Quella stanza non conosceva limiti né confini; tutto era buio, e lo spazio avrebbe potuto essere sterminato e infinito ed estendersi in ogni direzione nel tempo e nello spazio. Emir si accorse solo dopo un istante di aver trattenuto il respiro.

Rotwang non stava parlando della vita reale, naturalmente, di una vita in cui bisognava pagare le bollette e fare la spesa e portare a casa uno stipendio – era un'altra vita che poteva aver luogo solo in quella stanza buia, in quel momento, una vita in cui Mew non era mai piombata nelle loro giornate e loro non avrebbero mai dovuto nascondersi, o quantomeno lui non avrebbe mai dovuto tornare in Guyana.

«Già... sarebbe bello.»

Da qualche parte di fronte a lui, nel buio, gli occhi di Rotwang non si distoglievano da suoi: Emir lo percepiva soltanto attraverso il buio, eppure non aveva bisogno di vederli. «Se non fosse per lei dovremmo farlo, Emir. Piantare tutto e andarcene, persino il progetto dei fossili, persino la Silph, e andarcene in Germania o in America o dove ti pare a cercare un altro lavoro. Dico sul serio.»

«Sì... dovremmo» mormorò Emir, sforzandosi di soffocare un'improvvisa stretta al cuore.
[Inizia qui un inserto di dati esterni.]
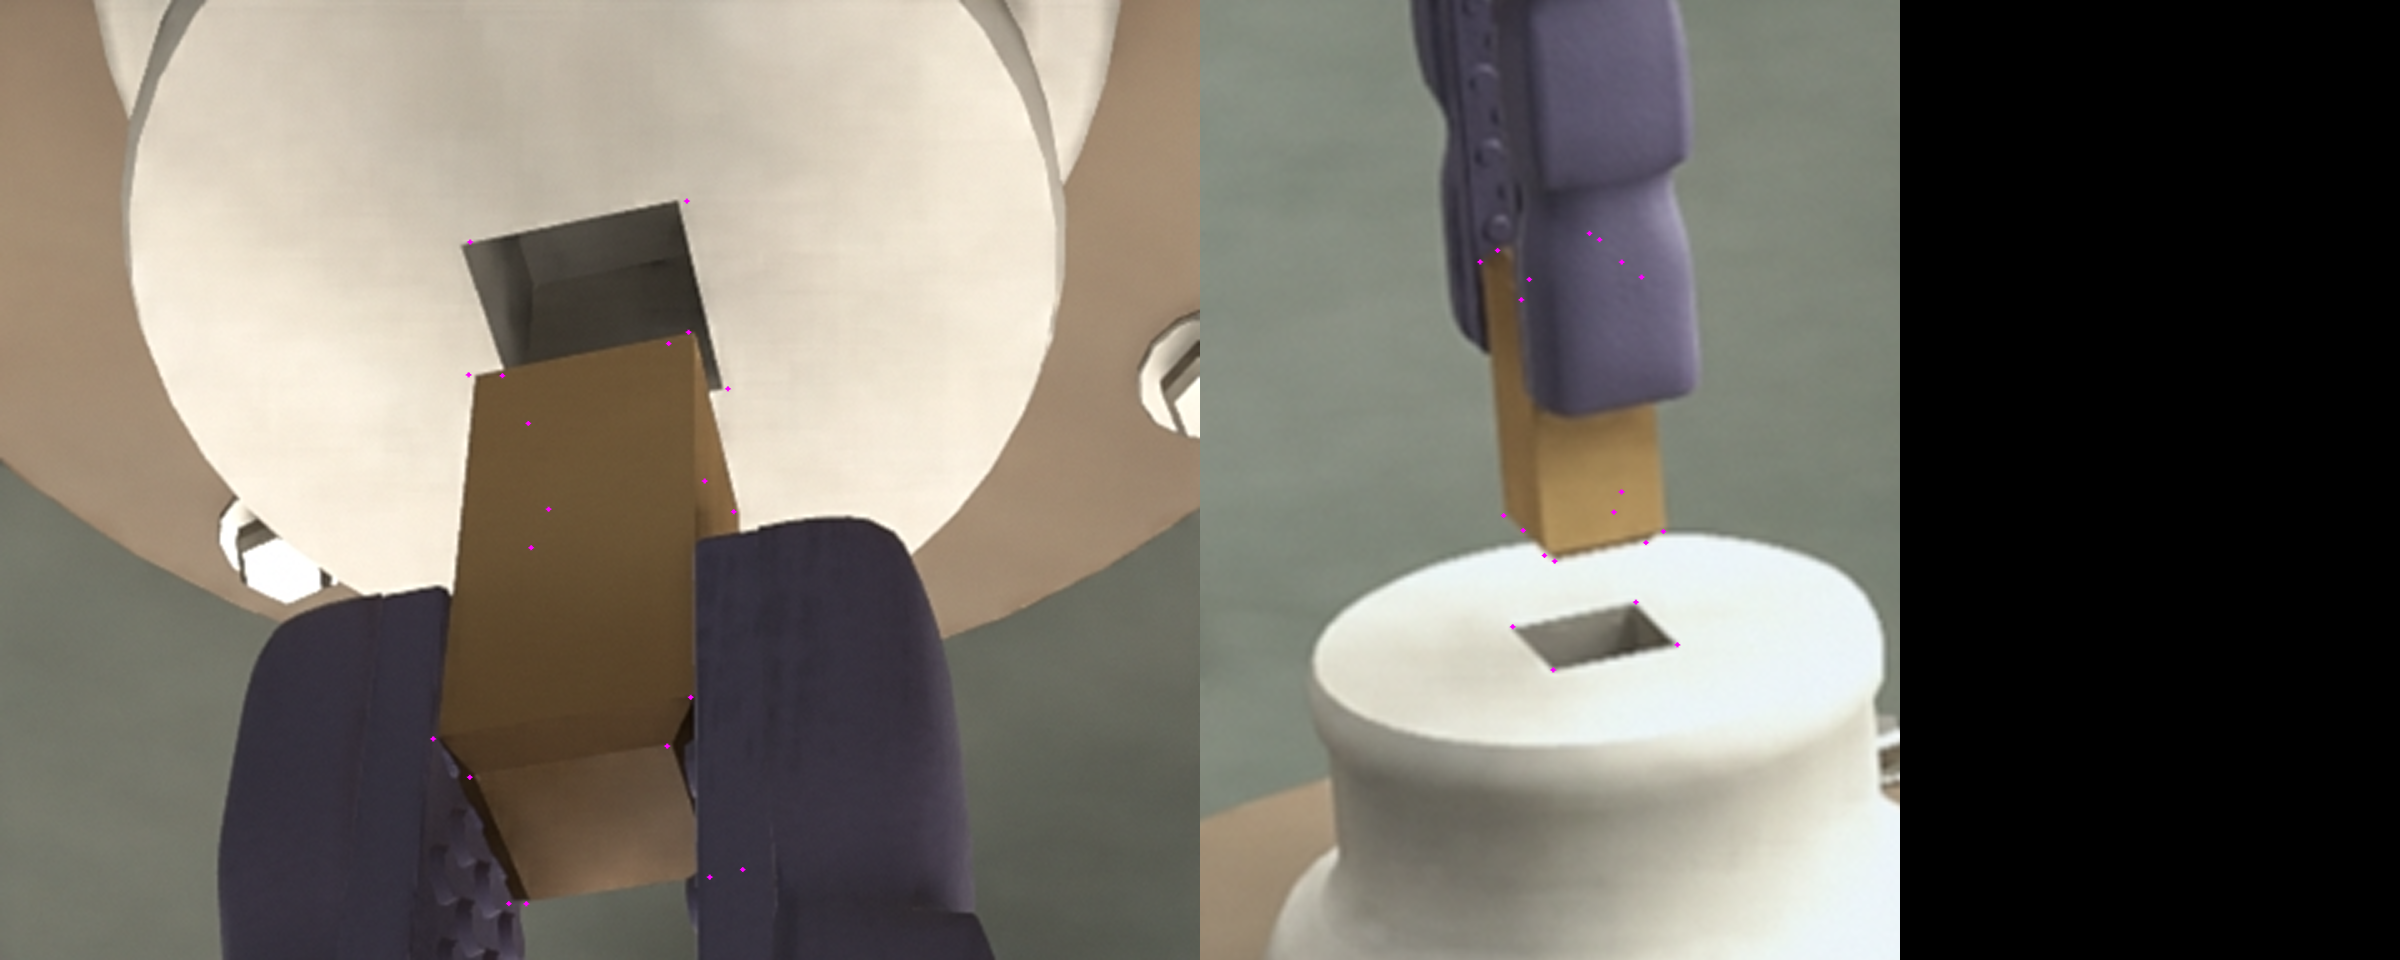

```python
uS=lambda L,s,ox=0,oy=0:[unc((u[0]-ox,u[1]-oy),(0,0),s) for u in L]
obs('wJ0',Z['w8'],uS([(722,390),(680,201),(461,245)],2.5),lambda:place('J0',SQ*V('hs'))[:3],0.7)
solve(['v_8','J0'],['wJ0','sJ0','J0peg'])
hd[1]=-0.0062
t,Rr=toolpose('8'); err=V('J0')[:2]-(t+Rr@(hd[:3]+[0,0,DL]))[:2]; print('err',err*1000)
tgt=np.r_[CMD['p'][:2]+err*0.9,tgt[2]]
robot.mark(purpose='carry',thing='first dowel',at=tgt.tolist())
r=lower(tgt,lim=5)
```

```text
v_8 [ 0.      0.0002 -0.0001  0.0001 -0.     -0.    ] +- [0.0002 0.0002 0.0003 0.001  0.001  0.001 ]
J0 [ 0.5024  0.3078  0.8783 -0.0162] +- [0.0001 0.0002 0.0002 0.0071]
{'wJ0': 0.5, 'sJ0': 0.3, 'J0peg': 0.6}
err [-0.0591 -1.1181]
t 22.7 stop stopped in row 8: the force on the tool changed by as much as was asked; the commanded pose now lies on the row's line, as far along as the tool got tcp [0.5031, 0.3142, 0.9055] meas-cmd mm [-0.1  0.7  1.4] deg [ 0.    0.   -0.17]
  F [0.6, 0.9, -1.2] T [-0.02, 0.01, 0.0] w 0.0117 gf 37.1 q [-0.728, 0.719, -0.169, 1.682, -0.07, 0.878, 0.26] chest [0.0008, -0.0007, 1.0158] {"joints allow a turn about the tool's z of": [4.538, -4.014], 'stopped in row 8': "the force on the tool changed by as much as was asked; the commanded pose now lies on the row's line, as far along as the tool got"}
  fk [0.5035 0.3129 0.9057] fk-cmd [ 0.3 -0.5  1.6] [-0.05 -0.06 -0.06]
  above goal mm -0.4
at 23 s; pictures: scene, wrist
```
Rotwang l'aveva detto senza pensare, solo per ribadire ch'era in nome di un grande amore che rinunciava; ma involontariamente aveva detto la verità – che sarebbero stati liberi, se non fosse stato per lei.
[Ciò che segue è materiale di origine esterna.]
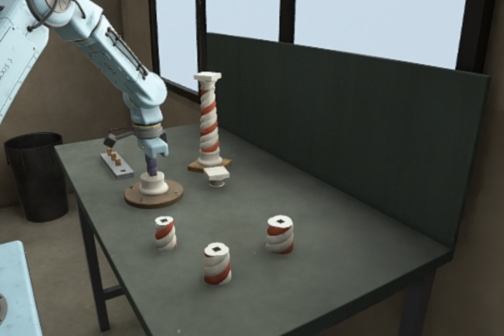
Si sarebbe potuto mentire, illudersi; dire ad alta voce che, quando tutto fosse finito e avessero trovato il modo di liberare Mew in sicurezza, allora liberi lo sarebbero stati veramente... ma Rotwang era troppo intelligente e troppo scettico e non era questo che voleva sentirsi dire. Forse in realtà non voleva sentirsi dire proprio niente.

«Restiamo un po' qui?» propose Emir con un filo di voce. Rotwang accostò la porta, le loro sagome oscure non s'intravidero più, ed entrambi rimasero in silenzio a fingere di non esistere nella quiete e nel buio, dove nessuno avrebbe mai potuto trovarli.